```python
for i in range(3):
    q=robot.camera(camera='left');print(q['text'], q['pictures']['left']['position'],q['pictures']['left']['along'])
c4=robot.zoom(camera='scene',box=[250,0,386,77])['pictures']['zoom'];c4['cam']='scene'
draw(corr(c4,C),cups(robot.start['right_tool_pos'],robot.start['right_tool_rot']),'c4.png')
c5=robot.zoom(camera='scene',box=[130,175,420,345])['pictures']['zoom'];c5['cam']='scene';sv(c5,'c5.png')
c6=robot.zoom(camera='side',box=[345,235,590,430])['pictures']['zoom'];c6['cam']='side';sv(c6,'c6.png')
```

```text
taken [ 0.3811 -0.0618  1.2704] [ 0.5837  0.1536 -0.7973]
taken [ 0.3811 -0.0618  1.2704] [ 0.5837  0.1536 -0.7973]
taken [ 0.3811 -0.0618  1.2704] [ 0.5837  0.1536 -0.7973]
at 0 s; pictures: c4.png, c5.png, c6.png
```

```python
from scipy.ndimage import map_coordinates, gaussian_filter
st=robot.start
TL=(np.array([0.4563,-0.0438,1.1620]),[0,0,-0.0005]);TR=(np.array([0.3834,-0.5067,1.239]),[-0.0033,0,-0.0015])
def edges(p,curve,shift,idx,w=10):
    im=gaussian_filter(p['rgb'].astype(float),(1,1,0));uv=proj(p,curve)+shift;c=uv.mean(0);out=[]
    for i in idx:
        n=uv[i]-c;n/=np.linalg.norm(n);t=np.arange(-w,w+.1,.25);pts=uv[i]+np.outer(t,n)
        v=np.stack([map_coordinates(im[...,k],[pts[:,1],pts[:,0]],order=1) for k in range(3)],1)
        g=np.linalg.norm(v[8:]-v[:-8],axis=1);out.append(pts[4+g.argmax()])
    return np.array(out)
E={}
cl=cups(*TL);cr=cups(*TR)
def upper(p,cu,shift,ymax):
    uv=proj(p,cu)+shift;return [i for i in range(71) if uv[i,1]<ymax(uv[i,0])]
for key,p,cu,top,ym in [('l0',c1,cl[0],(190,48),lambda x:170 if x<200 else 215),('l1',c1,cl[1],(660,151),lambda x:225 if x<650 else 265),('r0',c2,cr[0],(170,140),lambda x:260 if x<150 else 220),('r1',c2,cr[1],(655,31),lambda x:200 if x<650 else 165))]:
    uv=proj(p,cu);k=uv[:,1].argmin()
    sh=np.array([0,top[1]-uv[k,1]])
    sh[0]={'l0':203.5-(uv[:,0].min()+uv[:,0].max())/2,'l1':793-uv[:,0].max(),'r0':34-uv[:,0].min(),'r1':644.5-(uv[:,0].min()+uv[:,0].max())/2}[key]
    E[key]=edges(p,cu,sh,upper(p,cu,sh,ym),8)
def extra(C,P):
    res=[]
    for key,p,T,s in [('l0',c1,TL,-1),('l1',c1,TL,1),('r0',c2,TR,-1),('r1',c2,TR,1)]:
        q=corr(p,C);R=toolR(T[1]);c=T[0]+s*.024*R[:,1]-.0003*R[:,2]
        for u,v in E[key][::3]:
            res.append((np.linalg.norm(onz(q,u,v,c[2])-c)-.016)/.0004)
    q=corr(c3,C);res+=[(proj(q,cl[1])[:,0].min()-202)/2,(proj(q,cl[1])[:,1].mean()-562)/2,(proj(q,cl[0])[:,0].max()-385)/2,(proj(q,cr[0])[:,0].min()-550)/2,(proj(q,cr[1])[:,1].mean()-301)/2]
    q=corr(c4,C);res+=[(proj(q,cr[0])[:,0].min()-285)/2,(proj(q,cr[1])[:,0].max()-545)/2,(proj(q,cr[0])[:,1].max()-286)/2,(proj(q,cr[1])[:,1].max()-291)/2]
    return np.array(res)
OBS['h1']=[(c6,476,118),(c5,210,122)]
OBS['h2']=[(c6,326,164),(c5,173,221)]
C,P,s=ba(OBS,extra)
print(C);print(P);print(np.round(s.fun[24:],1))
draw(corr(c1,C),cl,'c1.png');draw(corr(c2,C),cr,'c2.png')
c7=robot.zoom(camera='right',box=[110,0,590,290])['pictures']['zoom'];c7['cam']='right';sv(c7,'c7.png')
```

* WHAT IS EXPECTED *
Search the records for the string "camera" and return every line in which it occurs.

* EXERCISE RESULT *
    q=robot.camera(camera='left');print(q['text'], q['pictures']['left']['position'],q['pictures']['left']['along'])
c4=robot.zoom(camera='scene',box=[250,0,386,77])['pictures']['zoom'];c4['cam']='scene'
c5=robot.zoom(camera='scene',box=[130,175,420,345])['pictures']['zoom'];c5['cam']='scene';sv(c5,'c5.png')
c6=robot.zoom(camera='side',box=[345,235,590,430])['pictures']['zoom'];c6['cam']='side';sv(c6,'c6.png')
c7=robot.zoom(camera='right',box=[110,0,590,290])['pictures']['zoom'];c7['cam']='right';sv(c7,'c7.png')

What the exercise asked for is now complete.